Promised ‘travel ban’ policy sees revisions, court battles

Trump early in his administration, citing national security concerns, signed an executive order to restrict the entry of all refugees and nationals from seven Muslim-majority countries.

What’s under enforcement now is a more tailored, country-specific directive due to lawsuits claiming constitutional violations and discrimination against Muslims. (It’s a dramatic adjustment from his December 2015 call for a “total and complete shutdown” of Muslims’ entry, rated Stalled.)

The Trump administration has been "tinkering with the margins to find some legal viability," Brookings’ Felbab-Brown said.

The initial order temporarily halted the entry of nationals from Iraq, Syria, Iran, Sudan, Libya, Somalia and Yemen; temporarily suspended the U.S. Refugee Admissions Program and indefinitely halted the entry of Syrian refugees.

A revision in March dropped Iraq from the list of banned countries and did not single out Syrian refugees.
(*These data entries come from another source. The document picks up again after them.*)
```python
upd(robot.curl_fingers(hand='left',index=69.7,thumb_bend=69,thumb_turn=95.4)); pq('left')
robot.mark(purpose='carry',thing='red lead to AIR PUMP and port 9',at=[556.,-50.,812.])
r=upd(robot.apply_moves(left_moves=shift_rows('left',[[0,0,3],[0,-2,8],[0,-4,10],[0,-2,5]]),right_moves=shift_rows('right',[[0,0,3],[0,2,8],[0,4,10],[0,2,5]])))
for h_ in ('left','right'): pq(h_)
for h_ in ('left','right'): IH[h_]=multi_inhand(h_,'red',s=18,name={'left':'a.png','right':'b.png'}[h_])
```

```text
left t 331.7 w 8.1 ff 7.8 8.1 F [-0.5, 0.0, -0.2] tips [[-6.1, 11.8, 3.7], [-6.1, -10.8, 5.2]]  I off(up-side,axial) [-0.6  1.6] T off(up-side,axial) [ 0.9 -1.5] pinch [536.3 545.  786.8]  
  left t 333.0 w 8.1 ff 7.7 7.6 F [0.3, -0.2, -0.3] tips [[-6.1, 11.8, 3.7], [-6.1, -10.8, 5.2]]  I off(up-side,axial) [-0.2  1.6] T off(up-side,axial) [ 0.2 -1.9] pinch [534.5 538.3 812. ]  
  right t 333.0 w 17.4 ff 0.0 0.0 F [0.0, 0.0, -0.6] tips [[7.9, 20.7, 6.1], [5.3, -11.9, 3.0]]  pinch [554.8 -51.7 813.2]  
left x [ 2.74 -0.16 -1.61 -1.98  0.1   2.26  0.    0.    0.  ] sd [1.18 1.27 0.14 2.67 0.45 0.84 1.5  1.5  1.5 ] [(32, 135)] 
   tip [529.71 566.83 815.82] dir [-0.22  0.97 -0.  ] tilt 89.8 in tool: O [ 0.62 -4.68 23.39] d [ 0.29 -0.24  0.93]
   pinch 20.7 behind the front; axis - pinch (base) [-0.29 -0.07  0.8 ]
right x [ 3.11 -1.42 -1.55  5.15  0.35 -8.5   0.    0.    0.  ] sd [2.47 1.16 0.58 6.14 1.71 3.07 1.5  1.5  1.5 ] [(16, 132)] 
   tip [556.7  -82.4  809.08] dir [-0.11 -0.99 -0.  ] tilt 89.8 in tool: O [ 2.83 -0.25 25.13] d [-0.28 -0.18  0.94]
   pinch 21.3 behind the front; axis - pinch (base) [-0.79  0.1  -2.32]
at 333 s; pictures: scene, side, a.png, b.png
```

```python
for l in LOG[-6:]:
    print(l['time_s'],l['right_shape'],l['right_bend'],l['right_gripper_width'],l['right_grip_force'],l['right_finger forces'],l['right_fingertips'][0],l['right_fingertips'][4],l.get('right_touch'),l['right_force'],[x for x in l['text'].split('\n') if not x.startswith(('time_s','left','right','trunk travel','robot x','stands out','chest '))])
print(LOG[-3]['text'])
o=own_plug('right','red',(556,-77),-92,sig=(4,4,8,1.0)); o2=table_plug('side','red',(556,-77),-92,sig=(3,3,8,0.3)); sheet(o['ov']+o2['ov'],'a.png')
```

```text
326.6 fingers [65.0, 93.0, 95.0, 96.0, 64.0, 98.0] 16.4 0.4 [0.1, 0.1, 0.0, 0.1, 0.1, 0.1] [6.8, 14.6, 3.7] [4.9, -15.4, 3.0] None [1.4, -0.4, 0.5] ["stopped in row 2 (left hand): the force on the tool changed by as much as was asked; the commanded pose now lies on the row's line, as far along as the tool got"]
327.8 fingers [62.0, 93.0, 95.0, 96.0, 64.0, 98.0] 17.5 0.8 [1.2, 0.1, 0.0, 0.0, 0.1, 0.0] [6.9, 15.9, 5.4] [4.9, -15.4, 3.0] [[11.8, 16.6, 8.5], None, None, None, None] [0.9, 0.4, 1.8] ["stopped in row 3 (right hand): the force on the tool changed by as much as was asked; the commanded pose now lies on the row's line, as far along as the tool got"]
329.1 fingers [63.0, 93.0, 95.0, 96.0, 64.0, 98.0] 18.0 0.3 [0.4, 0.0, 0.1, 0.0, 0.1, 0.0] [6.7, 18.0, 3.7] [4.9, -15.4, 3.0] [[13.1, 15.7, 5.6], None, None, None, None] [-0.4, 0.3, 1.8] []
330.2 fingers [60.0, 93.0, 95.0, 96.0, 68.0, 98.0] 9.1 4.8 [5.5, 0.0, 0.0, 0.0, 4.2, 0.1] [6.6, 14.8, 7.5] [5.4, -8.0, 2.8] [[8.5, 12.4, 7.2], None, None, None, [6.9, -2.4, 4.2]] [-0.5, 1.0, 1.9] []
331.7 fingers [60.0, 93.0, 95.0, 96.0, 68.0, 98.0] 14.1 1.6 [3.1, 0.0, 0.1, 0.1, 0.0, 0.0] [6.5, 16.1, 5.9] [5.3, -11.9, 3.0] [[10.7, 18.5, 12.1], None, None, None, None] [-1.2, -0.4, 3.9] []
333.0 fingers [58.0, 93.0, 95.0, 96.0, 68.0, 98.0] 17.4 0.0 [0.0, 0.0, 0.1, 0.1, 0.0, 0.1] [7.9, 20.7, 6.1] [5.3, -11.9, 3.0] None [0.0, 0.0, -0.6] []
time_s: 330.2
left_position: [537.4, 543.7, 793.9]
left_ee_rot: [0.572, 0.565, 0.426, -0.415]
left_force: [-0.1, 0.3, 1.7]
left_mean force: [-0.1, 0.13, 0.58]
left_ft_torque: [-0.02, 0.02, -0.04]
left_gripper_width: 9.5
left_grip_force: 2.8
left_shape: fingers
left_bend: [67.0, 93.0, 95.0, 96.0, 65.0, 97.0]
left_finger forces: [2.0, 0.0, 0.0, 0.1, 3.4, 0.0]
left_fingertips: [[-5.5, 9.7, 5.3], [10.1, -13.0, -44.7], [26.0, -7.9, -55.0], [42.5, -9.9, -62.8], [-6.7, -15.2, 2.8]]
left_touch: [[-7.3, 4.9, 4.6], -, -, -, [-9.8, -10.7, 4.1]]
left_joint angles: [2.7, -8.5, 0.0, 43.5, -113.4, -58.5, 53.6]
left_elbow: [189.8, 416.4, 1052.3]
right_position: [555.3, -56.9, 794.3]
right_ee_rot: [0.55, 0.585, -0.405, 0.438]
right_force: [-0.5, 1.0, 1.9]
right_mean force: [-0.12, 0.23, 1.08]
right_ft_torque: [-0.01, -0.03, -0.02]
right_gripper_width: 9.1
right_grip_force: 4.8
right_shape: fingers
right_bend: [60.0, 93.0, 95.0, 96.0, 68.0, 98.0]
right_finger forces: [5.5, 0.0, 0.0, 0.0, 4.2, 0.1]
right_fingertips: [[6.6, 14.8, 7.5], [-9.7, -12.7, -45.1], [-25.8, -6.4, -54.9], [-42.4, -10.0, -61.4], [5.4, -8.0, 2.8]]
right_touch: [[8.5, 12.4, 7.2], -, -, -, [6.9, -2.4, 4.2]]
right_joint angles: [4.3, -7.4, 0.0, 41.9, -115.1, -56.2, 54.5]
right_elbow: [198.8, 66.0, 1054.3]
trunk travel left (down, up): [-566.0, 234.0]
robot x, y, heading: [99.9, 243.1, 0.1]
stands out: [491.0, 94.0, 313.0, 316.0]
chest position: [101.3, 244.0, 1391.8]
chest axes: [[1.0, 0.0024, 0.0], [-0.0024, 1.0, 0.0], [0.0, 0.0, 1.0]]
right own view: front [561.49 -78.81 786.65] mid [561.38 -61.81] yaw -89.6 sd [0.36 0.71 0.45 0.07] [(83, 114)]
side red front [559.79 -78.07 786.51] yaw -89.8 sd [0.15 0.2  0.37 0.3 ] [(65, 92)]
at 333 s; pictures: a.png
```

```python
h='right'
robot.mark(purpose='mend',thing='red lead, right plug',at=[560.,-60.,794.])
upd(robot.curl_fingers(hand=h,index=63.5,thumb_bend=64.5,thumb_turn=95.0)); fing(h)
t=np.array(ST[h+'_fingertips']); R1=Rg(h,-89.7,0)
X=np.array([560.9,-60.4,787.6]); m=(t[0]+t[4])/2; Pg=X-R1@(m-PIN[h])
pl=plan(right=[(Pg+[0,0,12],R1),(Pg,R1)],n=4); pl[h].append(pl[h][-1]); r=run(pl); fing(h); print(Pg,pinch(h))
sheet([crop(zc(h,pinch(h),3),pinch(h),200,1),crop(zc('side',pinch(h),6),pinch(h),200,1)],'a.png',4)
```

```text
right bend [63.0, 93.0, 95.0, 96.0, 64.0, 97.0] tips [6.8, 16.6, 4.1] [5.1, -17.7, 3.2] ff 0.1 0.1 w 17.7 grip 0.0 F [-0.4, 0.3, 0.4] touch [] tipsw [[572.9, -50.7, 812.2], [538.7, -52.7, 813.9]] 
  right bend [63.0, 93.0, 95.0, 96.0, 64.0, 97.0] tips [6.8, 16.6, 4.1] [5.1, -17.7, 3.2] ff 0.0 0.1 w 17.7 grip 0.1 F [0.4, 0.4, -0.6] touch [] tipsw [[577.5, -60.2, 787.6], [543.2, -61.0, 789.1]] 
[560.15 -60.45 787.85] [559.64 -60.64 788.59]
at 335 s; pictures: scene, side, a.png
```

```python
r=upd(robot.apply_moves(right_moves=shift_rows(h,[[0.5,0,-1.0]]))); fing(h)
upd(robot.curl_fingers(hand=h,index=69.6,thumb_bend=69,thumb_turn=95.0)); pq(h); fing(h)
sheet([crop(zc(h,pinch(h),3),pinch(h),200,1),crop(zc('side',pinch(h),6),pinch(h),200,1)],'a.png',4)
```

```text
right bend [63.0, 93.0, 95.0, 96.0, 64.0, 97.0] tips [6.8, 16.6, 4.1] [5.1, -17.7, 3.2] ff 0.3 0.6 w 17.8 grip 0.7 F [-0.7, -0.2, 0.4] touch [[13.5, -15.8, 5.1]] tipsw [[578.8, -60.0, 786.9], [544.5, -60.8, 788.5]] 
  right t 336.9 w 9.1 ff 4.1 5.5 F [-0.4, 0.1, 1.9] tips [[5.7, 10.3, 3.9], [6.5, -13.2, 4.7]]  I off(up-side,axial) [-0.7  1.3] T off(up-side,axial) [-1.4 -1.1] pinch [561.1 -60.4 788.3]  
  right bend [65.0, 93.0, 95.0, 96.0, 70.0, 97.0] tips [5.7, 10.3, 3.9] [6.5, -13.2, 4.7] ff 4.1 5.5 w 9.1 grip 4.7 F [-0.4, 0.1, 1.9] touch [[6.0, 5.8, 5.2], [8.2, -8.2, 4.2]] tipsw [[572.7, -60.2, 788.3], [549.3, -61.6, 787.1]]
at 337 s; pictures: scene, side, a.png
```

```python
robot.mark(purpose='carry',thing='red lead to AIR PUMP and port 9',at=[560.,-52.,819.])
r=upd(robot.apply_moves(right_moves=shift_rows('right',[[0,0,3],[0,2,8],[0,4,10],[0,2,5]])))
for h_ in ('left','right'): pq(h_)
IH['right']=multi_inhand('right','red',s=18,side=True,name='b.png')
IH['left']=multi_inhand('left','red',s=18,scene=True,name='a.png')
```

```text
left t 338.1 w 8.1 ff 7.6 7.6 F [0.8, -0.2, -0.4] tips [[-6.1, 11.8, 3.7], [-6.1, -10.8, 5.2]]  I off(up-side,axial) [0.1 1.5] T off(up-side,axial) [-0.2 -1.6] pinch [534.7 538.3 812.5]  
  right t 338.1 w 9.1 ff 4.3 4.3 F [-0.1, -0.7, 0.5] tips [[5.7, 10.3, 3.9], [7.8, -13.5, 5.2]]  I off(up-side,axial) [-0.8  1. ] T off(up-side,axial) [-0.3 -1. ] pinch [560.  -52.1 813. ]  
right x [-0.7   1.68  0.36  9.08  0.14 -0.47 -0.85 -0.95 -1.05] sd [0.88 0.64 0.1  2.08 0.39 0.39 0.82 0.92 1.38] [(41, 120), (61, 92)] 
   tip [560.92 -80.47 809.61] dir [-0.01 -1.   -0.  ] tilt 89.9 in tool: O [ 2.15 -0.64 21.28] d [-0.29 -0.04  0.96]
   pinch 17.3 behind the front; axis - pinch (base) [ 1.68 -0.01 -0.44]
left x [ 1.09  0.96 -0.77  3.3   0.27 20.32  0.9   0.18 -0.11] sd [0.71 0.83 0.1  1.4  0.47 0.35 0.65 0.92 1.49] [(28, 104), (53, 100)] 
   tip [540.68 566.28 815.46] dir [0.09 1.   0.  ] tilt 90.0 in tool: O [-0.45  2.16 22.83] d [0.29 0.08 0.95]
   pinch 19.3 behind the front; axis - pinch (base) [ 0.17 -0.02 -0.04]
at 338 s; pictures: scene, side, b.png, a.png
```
In September, as the March order neared expiration, Trump signed a proclamation with categorized entry restrictions for individuals from Chad, Yemen, Venezuela, North Korea, Syria, Libya, Iran and Somalia.

The administration said the restrictions were based on foreign governments’ inability to provide information needed to vet potential entrants, and that they would be lifted once countries complied.

Refugee admission resumed under enhanced vetting, officials said.

Despite lawsuits against the proclamation, the U.S. Supreme Court in December allowed its implementation pending resolution in lower courts. For that reason, we rate his promise to suspend immigration from terror-prone places as In the Works.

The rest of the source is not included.